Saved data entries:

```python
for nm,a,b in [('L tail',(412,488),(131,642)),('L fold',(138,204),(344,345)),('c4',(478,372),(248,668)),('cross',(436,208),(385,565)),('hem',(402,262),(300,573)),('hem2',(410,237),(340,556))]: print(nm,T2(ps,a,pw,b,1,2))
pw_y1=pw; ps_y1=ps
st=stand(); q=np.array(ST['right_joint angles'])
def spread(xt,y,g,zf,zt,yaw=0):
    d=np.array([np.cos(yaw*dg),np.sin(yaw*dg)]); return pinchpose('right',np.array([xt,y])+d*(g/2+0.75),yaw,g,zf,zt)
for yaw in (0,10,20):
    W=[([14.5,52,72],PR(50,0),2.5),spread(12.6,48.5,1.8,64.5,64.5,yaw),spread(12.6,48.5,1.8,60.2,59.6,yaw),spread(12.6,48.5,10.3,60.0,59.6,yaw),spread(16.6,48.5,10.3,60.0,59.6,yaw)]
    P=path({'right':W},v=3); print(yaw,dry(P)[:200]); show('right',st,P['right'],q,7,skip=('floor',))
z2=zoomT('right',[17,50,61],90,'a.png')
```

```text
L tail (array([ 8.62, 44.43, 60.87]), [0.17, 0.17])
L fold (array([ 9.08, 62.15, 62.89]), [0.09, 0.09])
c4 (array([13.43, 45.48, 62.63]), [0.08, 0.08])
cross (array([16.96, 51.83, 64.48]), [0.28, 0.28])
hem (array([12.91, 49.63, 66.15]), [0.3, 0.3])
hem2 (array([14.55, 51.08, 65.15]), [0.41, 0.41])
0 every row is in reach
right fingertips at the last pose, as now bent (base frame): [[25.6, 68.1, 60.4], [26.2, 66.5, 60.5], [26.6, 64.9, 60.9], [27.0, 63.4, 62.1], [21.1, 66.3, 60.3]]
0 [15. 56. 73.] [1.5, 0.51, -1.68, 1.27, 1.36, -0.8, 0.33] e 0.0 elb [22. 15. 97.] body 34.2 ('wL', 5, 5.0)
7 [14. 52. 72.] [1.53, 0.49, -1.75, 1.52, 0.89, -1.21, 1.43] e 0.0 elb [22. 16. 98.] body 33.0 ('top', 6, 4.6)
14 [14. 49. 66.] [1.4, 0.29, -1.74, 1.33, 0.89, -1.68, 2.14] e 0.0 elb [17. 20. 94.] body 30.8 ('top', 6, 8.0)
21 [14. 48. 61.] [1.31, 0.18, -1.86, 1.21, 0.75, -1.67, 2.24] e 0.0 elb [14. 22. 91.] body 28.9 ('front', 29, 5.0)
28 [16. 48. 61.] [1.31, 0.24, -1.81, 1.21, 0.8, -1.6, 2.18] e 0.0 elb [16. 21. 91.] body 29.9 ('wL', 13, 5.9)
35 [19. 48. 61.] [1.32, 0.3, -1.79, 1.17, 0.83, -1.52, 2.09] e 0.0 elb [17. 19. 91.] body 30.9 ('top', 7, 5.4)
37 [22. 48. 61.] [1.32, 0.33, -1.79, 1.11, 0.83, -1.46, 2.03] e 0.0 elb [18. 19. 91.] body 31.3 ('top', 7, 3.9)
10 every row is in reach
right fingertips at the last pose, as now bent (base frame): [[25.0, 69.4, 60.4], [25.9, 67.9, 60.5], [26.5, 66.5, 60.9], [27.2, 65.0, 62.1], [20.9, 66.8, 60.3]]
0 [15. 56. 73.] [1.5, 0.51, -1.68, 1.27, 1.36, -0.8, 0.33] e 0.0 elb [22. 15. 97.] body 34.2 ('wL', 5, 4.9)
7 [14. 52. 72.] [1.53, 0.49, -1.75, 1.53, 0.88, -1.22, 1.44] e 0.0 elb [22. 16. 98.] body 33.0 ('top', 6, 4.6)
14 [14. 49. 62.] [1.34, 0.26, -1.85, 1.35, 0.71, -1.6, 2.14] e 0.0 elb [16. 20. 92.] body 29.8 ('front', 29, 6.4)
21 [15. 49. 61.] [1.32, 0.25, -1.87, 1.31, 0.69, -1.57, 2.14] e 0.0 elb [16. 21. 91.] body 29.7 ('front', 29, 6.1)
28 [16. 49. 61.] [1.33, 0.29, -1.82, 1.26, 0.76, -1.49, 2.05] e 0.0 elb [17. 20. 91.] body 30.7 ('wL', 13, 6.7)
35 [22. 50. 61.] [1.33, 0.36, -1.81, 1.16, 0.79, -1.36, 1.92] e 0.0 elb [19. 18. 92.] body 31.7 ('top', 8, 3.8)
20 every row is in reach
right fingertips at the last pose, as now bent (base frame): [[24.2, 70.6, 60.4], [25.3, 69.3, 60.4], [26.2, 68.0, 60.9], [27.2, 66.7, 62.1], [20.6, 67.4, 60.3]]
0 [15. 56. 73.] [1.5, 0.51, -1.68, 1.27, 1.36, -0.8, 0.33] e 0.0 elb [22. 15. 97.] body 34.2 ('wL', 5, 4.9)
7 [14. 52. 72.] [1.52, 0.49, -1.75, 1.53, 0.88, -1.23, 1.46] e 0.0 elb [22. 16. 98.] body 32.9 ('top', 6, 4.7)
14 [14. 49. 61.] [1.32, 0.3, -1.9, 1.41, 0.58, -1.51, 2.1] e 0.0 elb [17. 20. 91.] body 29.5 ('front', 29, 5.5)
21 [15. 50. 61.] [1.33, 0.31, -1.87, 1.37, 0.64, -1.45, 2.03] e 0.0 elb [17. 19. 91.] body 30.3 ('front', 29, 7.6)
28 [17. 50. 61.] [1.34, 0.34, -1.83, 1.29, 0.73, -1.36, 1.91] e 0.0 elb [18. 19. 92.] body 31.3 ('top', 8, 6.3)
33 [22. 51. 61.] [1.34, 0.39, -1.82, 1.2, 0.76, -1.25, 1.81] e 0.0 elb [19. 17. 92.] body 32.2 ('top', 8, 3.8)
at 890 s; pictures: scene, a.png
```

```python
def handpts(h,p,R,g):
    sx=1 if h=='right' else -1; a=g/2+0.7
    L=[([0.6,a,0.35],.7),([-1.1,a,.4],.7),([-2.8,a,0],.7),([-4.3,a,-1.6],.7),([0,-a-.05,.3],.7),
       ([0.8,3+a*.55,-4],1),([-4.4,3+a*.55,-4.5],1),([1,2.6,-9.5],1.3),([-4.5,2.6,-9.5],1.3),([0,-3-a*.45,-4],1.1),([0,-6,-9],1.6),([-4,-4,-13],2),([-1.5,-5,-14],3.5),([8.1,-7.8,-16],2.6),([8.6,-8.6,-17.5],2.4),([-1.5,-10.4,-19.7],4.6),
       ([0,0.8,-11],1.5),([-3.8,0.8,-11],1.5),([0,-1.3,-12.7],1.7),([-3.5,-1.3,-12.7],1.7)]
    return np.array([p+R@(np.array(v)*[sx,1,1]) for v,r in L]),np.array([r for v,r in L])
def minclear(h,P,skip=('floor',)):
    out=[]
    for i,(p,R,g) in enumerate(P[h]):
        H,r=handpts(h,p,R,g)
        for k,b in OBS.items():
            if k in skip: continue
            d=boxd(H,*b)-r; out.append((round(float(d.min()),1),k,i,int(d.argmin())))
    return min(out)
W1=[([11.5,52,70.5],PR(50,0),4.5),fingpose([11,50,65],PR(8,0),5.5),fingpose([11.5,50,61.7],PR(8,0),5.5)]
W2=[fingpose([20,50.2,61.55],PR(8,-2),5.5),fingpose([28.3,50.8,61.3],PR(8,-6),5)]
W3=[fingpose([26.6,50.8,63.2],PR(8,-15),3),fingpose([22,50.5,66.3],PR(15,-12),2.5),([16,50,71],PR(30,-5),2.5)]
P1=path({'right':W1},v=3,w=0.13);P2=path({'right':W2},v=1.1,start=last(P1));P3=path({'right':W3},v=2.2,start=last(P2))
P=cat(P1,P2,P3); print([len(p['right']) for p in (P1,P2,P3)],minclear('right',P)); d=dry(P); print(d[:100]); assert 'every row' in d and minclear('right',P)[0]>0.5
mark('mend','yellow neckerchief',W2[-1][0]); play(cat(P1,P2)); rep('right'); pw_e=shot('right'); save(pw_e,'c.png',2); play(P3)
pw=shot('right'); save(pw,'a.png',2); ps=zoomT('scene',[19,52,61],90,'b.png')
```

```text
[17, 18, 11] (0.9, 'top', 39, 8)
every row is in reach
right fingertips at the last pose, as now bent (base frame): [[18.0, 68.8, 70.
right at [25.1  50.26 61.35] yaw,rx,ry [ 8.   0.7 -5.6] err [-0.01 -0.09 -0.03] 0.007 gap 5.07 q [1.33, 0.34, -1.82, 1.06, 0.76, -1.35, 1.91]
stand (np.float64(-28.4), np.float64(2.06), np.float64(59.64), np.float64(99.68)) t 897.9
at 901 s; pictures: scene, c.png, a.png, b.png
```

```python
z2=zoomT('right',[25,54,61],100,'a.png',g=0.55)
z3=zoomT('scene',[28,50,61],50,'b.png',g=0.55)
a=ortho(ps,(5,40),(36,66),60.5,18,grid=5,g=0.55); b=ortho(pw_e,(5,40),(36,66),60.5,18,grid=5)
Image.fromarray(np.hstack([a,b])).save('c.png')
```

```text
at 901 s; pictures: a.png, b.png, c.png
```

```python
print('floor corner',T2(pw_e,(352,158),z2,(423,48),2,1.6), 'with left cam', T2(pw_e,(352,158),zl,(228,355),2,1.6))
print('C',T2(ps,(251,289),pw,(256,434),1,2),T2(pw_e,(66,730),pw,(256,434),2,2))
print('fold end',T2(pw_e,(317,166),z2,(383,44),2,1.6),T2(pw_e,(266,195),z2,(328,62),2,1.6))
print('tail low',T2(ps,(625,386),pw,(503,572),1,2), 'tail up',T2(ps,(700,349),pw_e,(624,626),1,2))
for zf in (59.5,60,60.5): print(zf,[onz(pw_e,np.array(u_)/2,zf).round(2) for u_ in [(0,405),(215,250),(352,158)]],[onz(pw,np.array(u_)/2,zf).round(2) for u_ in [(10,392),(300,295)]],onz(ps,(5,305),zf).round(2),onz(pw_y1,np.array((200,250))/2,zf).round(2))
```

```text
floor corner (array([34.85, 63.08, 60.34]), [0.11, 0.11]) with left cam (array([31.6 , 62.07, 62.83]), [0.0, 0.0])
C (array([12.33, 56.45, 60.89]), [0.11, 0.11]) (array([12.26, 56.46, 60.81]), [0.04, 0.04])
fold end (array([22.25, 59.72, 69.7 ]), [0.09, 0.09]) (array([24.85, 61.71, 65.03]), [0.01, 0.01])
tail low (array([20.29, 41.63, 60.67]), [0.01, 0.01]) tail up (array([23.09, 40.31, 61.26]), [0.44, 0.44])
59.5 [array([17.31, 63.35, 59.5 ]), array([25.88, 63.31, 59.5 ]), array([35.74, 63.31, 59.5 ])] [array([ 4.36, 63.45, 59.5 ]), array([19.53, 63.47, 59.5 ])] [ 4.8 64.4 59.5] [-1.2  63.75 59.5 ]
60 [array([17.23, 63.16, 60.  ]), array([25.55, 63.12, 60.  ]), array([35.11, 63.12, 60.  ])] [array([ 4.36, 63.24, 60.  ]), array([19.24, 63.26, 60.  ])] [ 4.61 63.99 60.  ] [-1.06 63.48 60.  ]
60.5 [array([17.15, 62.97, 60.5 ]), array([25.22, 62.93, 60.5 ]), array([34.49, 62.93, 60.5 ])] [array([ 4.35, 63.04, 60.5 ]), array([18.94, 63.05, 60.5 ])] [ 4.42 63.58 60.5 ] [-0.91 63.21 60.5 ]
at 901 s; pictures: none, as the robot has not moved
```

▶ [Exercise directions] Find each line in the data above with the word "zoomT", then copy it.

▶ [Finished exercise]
z2=zoomT('right',[17,50,61],90,'a.png')
pw=shot('right'); save(pw,'a.png',2); ps=zoomT('scene',[19,52,61],90,'b.png')
z2=zoomT('right',[25,54,61],100,'a.png',g=0.55)
z3=zoomT('scene',[28,50,61],50,'b.png',g=0.55)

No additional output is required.